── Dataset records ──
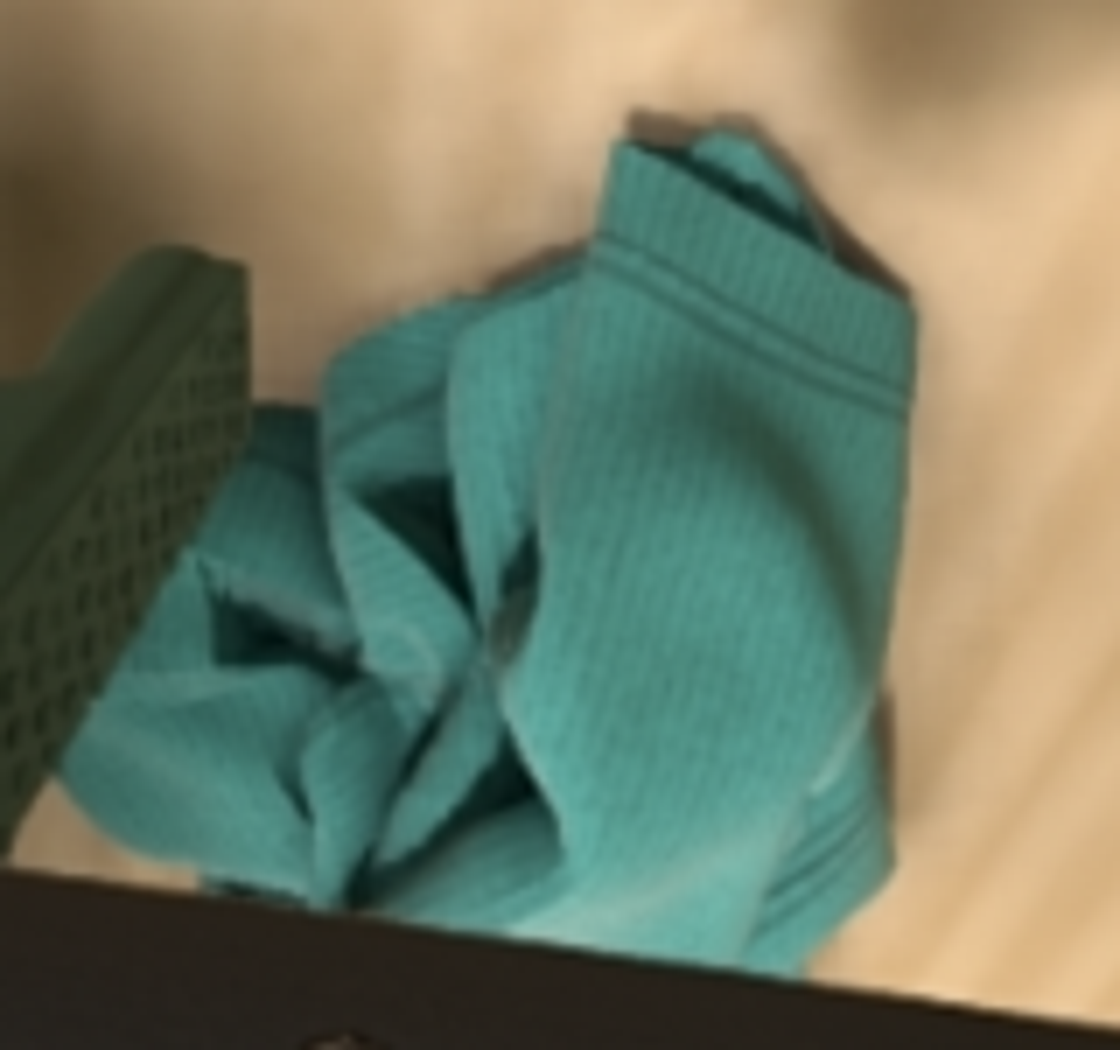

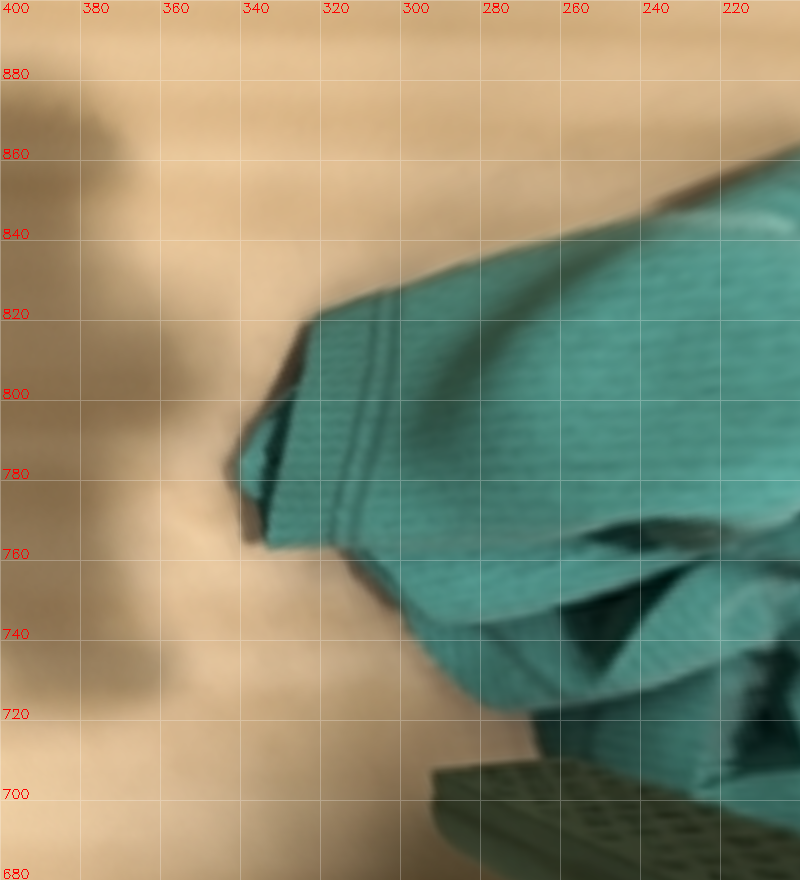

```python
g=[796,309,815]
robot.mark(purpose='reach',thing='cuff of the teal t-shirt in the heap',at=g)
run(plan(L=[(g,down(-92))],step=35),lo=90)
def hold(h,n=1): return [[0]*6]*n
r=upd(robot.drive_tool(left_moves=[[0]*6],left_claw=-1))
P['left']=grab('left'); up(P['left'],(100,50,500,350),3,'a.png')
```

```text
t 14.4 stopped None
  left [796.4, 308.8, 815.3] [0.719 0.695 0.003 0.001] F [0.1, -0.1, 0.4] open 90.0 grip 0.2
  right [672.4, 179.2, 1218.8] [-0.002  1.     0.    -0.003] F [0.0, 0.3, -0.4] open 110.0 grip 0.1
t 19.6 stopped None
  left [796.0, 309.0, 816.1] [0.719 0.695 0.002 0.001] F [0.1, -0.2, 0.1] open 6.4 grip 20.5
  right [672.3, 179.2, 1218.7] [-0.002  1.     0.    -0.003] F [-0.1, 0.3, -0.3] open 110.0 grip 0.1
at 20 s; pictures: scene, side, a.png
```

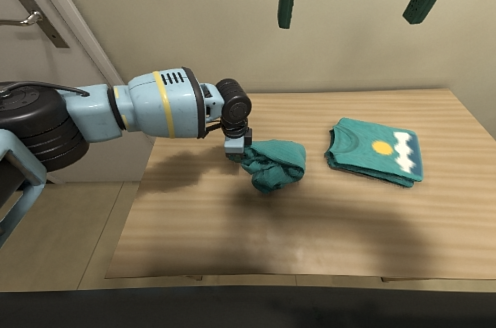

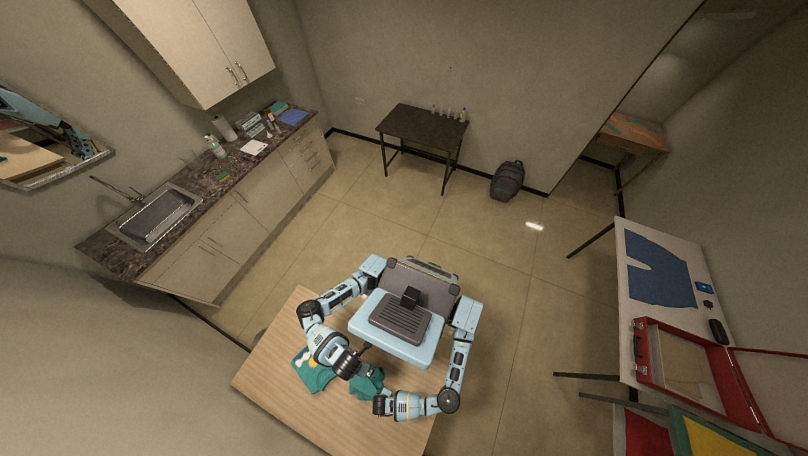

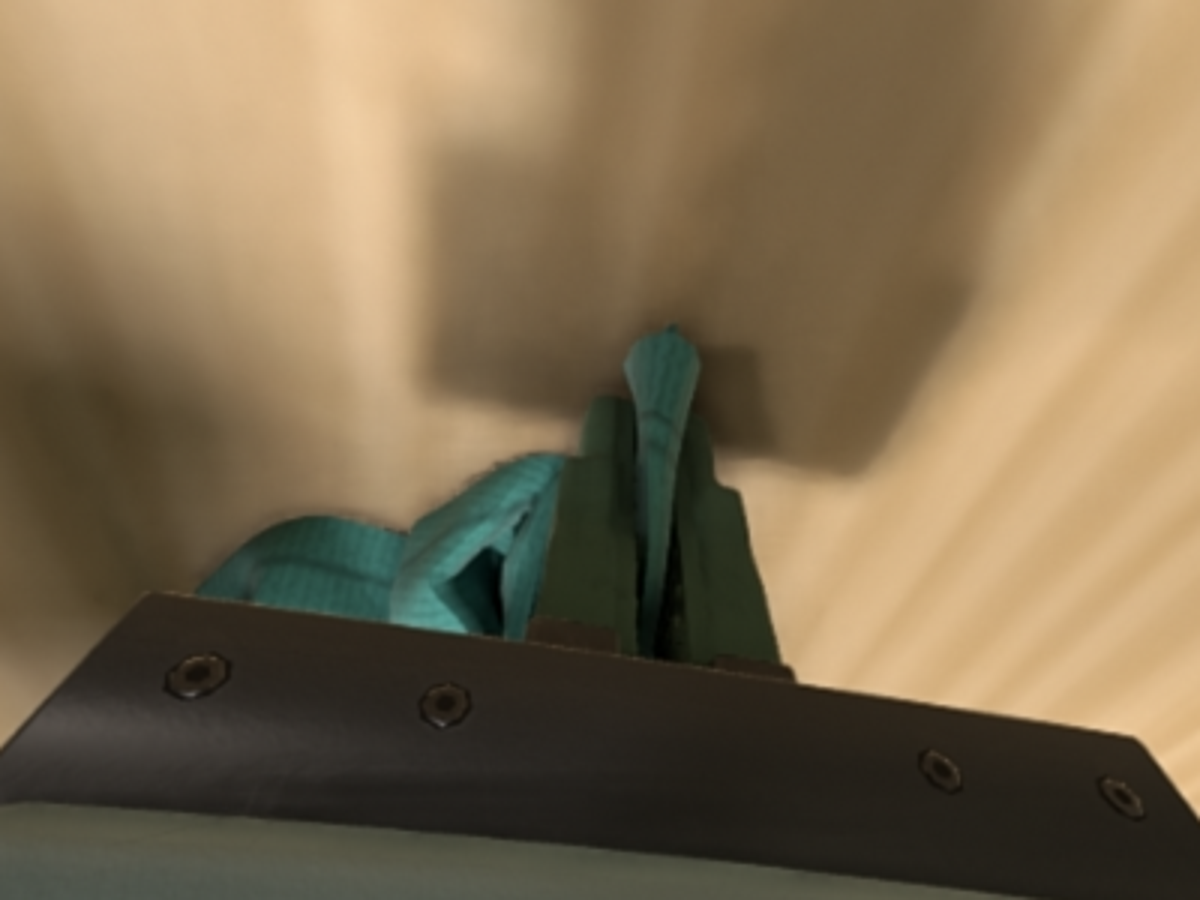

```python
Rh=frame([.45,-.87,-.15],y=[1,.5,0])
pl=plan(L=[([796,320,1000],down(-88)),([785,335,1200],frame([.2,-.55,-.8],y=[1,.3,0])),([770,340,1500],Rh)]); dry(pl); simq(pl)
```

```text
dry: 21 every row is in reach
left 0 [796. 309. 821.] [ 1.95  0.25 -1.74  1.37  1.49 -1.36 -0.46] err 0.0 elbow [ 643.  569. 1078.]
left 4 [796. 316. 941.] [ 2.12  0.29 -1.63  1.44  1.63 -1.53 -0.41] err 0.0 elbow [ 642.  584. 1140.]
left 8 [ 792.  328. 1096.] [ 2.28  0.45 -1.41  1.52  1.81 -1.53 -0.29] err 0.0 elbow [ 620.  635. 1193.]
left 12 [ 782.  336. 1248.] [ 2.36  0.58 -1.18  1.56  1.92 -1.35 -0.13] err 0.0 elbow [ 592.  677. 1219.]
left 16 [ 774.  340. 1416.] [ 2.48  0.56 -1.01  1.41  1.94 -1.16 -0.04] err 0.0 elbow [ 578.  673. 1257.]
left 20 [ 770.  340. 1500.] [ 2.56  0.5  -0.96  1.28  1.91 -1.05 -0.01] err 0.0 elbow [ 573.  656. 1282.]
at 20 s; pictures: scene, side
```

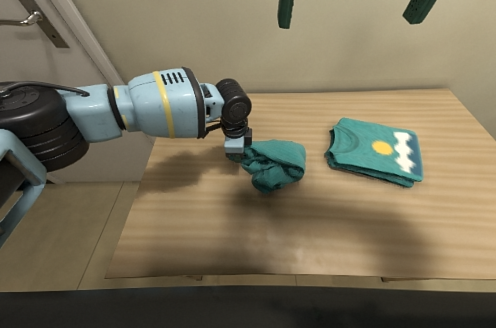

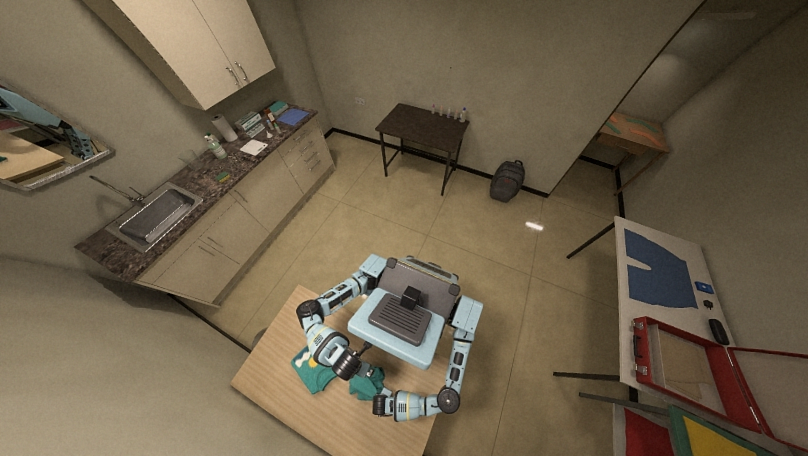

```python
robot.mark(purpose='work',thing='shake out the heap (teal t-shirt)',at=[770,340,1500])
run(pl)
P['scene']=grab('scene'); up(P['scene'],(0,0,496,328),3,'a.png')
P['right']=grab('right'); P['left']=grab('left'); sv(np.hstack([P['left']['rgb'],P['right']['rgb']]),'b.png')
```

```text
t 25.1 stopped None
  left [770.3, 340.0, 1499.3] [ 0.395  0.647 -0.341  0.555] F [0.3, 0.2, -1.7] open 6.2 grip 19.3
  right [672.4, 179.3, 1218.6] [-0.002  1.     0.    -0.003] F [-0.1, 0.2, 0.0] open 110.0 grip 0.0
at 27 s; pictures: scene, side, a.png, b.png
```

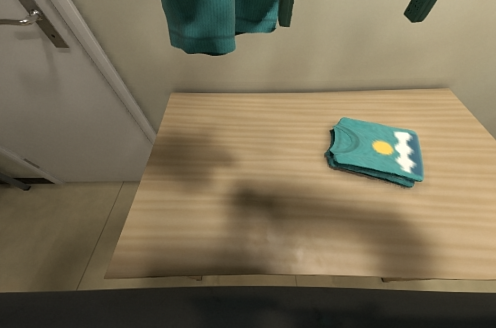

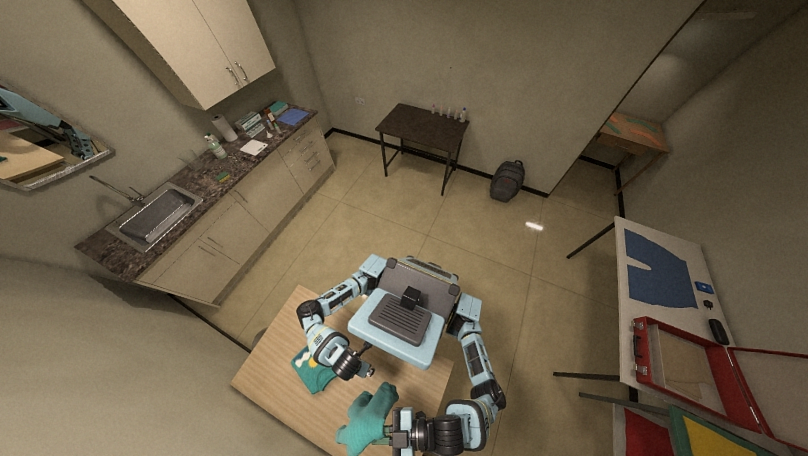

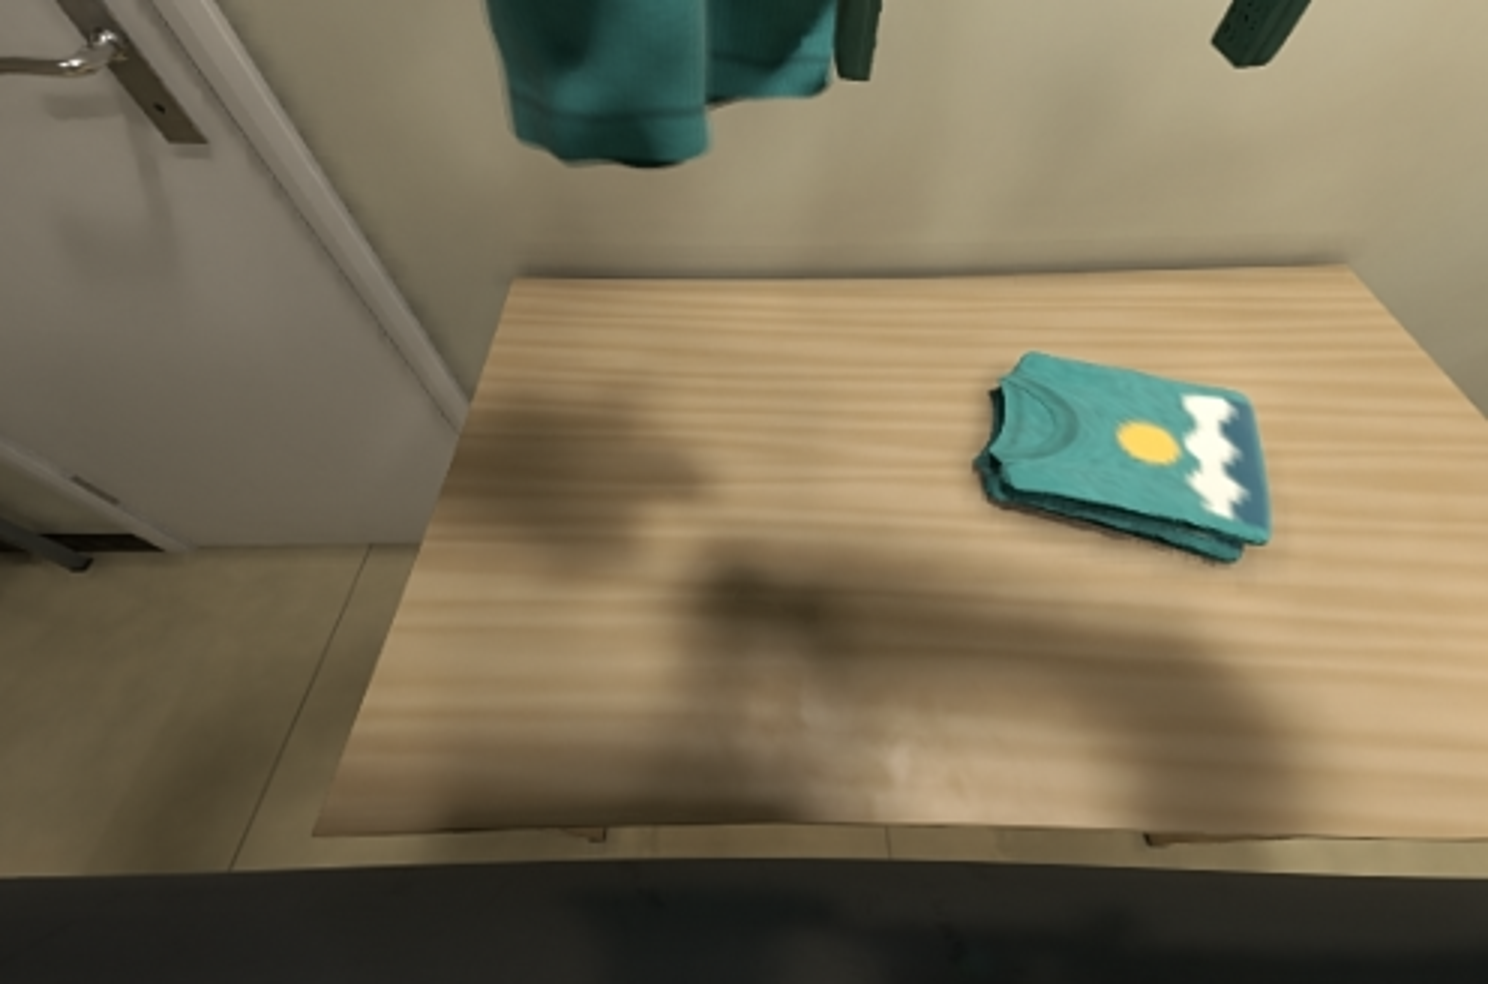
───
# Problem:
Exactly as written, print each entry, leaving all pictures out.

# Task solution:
```python
g=[796,309,815]
robot.mark(purpose='reach',thing='cuff of the teal t-shirt in the heap',at=g)
run(plan(L=[(g,down(-92))],step=35),lo=90)
def hold(h,n=1): return [[0]*6]*n
r=upd(robot.drive_tool(left_moves=[[0]*6],left_claw=-1))
P['left']=grab('left'); up(P['left'],(100,50,500,350),3,'a.png')
```

```text
t 14.4 stopped None
  left [796.4, 308.8, 815.3] [0.719 0.695 0.003 0.001] F [0.1, -0.1, 0.4] open 90.0 grip 0.2
  right [672.4, 179.2, 1218.8] [-0.002  1.     0.    -0.003] F [0.0, 0.3, -0.4] open 110.0 grip 0.1
t 19.6 stopped None
  left [796.0, 309.0, 816.1] [0.719 0.695 0.002 0.001] F [0.1, -0.2, 0.1] open 6.4 grip 20.5
  right [672.3, 179.2, 1218.7] [-0.002  1.     0.    -0.003] F [-0.1, 0.3, -0.3] open 110.0 grip 0.1
at 20 s; pictures: scene, side, a.png
```




```python
Rh=frame([.45,-.87,-.15],y=[1,.5,0])
pl=plan(L=[([796,320,1000],down(-88)),([785,335,1200],frame([.2,-.55,-.8],y=[1,.3,0])),([770,340,1500],Rh)]); dry(pl); simq(pl)
```

```text
dry: 21 every row is in reach
left 0 [796. 309. 821.] [ 1.95  0.25 -1.74  1.37  1.49 -1.36 -0.46] err 0.0 elbow [ 643.  569. 1078.]
left 4 [796. 316. 941.] [ 2.12  0.29 -1.63  1.44  1.63 -1.53 -0.41] err 0.0 elbow [ 642.  584. 1140.]
left 8 [ 792.  328. 1096.] [ 2.28  0.45 -1.41  1.52  1.81 -1.53 -0.29] err 0.0 elbow [ 620.  635. 1193.]
left 12 [ 782.  336. 1248.] [ 2.36  0.58 -1.18  1.56  1.92 -1.35 -0.13] err 0.0 elbow [ 592.  677. 1219.]
left 16 [ 774.  340. 1416.] [ 2.48  0.56 -1.01  1.41  1.94 -1.16 -0.04] err 0.0 elbow [ 578.  673. 1257.]
left 20 [ 770.  340. 1500.] [ 2.56  0.5  -0.96  1.28  1.91 -1.05 -0.01] err 0.0 elbow [ 573.  656. 1282.]
at 20 s; pictures: scene, side
```



```python
robot.mark(purpose='work',thing='shake out the heap (teal t-shirt)',at=[770,340,1500])
run(pl)
P['scene']=grab('scene'); up(P['scene'],(0,0,496,328),3,'a.png')
P['right']=grab('right'); P['left']=grab('left'); sv(np.hstack([P['left']['rgb'],P['right']['rgb']]),'b.png')
```

```text
t 25.1 stopped None
  left [770.3, 340.0, 1499.3] [ 0.395  0.647 -0.341  0.555] F [0.3, 0.2, -1.7] open 6.2 grip 19.3
  right [672.4, 179.3, 1218.6] [-0.002  1.     0.    -0.003] F [-0.1, 0.2, 0.0] open 110.0 grip 0.0
at 27 s; pictures: scene, side, a.png, b.png
```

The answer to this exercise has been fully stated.